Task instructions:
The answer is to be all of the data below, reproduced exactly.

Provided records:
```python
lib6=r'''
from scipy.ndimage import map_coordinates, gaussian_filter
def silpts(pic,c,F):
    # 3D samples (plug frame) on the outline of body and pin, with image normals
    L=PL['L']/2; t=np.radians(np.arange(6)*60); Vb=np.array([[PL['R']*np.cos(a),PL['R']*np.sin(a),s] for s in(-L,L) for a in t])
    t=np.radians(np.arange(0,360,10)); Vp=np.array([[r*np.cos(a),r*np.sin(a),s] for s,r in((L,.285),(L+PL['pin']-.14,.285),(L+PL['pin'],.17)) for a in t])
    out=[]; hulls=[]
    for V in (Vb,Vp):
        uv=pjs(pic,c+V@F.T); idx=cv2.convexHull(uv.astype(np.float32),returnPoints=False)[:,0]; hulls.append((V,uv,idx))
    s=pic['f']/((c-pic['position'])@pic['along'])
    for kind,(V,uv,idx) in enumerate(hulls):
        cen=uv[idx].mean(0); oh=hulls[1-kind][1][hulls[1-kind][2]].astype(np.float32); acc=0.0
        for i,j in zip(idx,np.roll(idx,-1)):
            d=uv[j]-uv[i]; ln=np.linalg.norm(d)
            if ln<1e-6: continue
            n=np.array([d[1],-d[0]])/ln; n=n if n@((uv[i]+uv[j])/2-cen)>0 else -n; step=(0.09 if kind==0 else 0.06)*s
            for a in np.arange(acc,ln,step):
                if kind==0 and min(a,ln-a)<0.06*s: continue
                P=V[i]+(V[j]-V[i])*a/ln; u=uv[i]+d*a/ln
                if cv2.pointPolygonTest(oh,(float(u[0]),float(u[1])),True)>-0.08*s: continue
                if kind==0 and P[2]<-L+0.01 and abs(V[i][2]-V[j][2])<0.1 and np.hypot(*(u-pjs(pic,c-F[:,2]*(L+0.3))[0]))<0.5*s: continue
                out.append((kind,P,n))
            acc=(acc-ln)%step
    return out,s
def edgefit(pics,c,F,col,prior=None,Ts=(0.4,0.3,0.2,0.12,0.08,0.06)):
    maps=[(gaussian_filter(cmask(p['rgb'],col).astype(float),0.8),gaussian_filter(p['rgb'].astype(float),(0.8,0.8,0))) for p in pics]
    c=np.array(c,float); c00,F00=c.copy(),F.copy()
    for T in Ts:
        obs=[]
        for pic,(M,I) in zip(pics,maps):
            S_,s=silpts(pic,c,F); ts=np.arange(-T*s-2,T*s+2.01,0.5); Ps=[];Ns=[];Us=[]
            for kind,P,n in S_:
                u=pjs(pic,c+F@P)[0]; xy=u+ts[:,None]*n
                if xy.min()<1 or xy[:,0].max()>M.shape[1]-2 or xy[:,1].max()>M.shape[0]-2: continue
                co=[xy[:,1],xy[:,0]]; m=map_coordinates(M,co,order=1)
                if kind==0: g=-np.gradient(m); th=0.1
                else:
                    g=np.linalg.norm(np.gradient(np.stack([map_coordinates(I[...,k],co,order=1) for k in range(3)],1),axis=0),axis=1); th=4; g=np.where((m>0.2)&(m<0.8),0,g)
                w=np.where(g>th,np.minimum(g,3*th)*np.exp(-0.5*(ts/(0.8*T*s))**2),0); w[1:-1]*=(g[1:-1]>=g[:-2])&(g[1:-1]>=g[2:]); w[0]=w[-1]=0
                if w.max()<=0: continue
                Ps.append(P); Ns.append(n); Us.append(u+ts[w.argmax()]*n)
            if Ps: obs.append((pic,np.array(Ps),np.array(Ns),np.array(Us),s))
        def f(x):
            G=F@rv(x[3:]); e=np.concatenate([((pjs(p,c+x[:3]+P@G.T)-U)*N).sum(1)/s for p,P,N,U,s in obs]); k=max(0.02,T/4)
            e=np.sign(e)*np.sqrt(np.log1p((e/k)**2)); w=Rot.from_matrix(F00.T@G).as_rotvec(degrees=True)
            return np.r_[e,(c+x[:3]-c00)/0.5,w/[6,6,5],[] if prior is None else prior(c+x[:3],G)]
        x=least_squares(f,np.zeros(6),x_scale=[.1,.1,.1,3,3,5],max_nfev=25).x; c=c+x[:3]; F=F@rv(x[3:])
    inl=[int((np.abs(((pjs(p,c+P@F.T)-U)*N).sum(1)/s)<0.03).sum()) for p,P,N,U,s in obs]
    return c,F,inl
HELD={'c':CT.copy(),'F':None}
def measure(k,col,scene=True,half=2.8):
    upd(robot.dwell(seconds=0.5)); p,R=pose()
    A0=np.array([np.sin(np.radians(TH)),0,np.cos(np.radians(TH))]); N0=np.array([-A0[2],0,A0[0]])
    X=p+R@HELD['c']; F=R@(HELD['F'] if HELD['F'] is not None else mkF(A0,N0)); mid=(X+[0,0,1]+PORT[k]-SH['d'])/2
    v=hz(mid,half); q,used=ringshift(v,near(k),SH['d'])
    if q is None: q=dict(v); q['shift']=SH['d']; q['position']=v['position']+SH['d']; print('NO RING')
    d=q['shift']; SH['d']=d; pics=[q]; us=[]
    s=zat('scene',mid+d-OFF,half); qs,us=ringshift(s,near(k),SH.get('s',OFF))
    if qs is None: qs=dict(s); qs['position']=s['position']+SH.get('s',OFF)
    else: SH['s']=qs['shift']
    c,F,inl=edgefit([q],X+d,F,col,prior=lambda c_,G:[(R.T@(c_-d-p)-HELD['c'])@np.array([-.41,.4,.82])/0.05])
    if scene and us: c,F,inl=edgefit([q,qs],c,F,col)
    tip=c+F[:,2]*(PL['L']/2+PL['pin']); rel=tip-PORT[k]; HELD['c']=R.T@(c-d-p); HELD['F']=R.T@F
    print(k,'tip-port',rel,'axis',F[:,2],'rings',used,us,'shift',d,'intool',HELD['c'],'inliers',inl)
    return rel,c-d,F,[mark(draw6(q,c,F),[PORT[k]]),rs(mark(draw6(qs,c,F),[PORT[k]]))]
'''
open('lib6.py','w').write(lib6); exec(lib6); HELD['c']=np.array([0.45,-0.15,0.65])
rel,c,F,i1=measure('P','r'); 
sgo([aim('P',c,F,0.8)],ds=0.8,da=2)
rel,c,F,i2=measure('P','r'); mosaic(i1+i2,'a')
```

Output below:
```python
lib6=r'''
from scipy.ndimage import map_coordinates, gaussian_filter
def silpts(pic,c,F):
    # 3D samples (plug frame) on the outline of body and pin, with image normals
    L=PL['L']/2; t=np.radians(np.arange(6)*60); Vb=np.array([[PL['R']*np.cos(a),PL['R']*np.sin(a),s] for s in(-L,L) for a in t])
    t=np.radians(np.arange(0,360,10)); Vp=np.array([[r*np.cos(a),r*np.sin(a),s] for s,r in((L,.285),(L+PL['pin']-.14,.285),(L+PL['pin'],.17)) for a in t])
    out=[]; hulls=[]
    for V in (Vb,Vp):
        uv=pjs(pic,c+V@F.T); idx=cv2.convexHull(uv.astype(np.float32),returnPoints=False)[:,0]; hulls.append((V,uv,idx))
    s=pic['f']/((c-pic['position'])@pic['along'])
    for kind,(V,uv,idx) in enumerate(hulls):
        cen=uv[idx].mean(0); oh=hulls[1-kind][1][hulls[1-kind][2]].astype(np.float32); acc=0.0
        for i,j in zip(idx,np.roll(idx,-1)):
            d=uv[j]-uv[i]; ln=np.linalg.norm(d)
            if ln<1e-6: continue
            n=np.array([d[1],-d[0]])/ln; n=n if n@((uv[i]+uv[j])/2-cen)>0 else -n; step=(0.09 if kind==0 else 0.06)*s
            for a in np.arange(acc,ln,step):
                if kind==0 and min(a,ln-a)<0.06*s: continue
                P=V[i]+(V[j]-V[i])*a/ln; u=uv[i]+d*a/ln
                if cv2.pointPolygonTest(oh,(float(u[0]),float(u[1])),True)>-0.08*s: continue
                if kind==0 and P[2]<-L+0.01 and abs(V[i][2]-V[j][2])<0.1 and np.hypot(*(u-pjs(pic,c-F[:,2]*(L+0.3))[0]))<0.5*s: continue
                out.append((kind,P,n))
            acc=(acc-ln)%step
    return out,s
def edgefit(pics,c,F,col,prior=None,Ts=(0.4,0.3,0.2,0.12,0.08,0.06)):
    maps=[(gaussian_filter(cmask(p['rgb'],col).astype(float),0.8),gaussian_filter(p['rgb'].astype(float),(0.8,0.8,0))) for p in pics]
    c=np.array(c,float); c00,F00=c.copy(),F.copy()
    for T in Ts:
        obs=[]
        for pic,(M,I) in zip(pics,maps):
            S_,s=silpts(pic,c,F); ts=np.arange(-T*s-2,T*s+2.01,0.5); Ps=[];Ns=[];Us=[]
            for kind,P,n in S_:
                u=pjs(pic,c+F@P)[0]; xy=u+ts[:,None]*n
                if xy.min()<1 or xy[:,0].max()>M.shape[1]-2 or xy[:,1].max()>M.shape[0]-2: continue
                co=[xy[:,1],xy[:,0]]; m=map_coordinates(M,co,order=1)
                if kind==0: g=-np.gradient(m); th=0.1
                else:
                    g=np.linalg.norm(np.gradient(np.stack([map_coordinates(I[...,k],co,order=1) for k in range(3)],1),axis=0),axis=1); th=4; g=np.where((m>0.2)&(m<0.8),0,g)
                w=np.where(g>th,np.minimum(g,3*th)*np.exp(-0.5*(ts/(0.8*T*s))**2),0); w[1:-1]*=(g[1:-1]>=g[:-2])&(g[1:-1]>=g[2:]); w[0]=w[-1]=0
                if w.max()<=0: continue
                Ps.append(P); Ns.append(n); Us.append(u+ts[w.argmax()]*n)
            if Ps: obs.append((pic,np.array(Ps),np.array(Ns),np.array(Us),s))
        def f(x):
            G=F@rv(x[3:]); e=np.concatenate([((pjs(p,c+x[:3]+P@G.T)-U)*N).sum(1)/s for p,P,N,U,s in obs]); k=max(0.02,T/4)
            e=np.sign(e)*np.sqrt(np.log1p((e/k)**2)); w=Rot.from_matrix(F00.T@G).as_rotvec(degrees=True)
            return np.r_[e,(c+x[:3]-c00)/0.5,w/[6,6,5],[] if prior is None else prior(c+x[:3],G)]
        x=least_squares(f,np.zeros(6),x_scale=[.1,.1,.1,3,3,5],max_nfev=25).x; c=c+x[:3]; F=F@rv(x[3:])
    inl=[int((np.abs(((pjs(p,c+P@F.T)-U)*N).sum(1)/s)<0.03).sum()) for p,P,N,U,s in obs]
    return c,F,inl
HELD={'c':CT.copy(),'F':None}
def measure(k,col,scene=True,half=2.8):
    upd(robot.dwell(seconds=0.5)); p,R=pose()
    A0=np.array([np.sin(np.radians(TH)),0,np.cos(np.radians(TH))]); N0=np.array([-A0[2],0,A0[0]])
    X=p+R@HELD['c']; F=R@(HELD['F'] if HELD['F'] is not None else mkF(A0,N0)); mid=(X+[0,0,1]+PORT[k]-SH['d'])/2
    v=hz(mid,half); q,used=ringshift(v,near(k),SH['d'])
    if q is None: q=dict(v); q['shift']=SH['d']; q['position']=v['position']+SH['d']; print('NO RING')
    d=q['shift']; SH['d']=d; pics=[q]; us=[]
    s=zat('scene',mid+d-OFF,half); qs,us=ringshift(s,near(k),SH.get('s',OFF))
    if qs is None: qs=dict(s); qs['position']=s['position']+SH.get('s',OFF)
    else: SH['s']=qs['shift']
    c,F,inl=edgefit([q],X+d,F,col,prior=lambda c_,G:[(R.T@(c_-d-p)-HELD['c'])@np.array([-.41,.4,.82])/0.05])
    if scene and us: c,F,inl=edgefit([q,qs],c,F,col)
    tip=c+F[:,2]*(PL['L']/2+PL['pin']); rel=tip-PORT[k]; HELD['c']=R.T@(c-d-p); HELD['F']=R.T@F
    print(k,'tip-port',rel,'axis',F[:,2],'rings',used,us,'shift',d,'intool',HELD['c'],'inliers',inl)
    return rel,c-d,F,[mark(draw6(q,c,F),[PORT[k]]),rs(mark(draw6(qs,c,F),[PORT[k]]))]
'''
open('lib6.py','w').write(lib6); exec(lib6); HELD['c']=np.array([0.45,-0.15,0.65])
rel,c,F,i1=measure('P','r'); 
sgo([aim('P',c,F,0.8)],ds=0.8,da=2)
rel,c,F,i2=measure('P','r'); mosaic(i1+i2,'a')
```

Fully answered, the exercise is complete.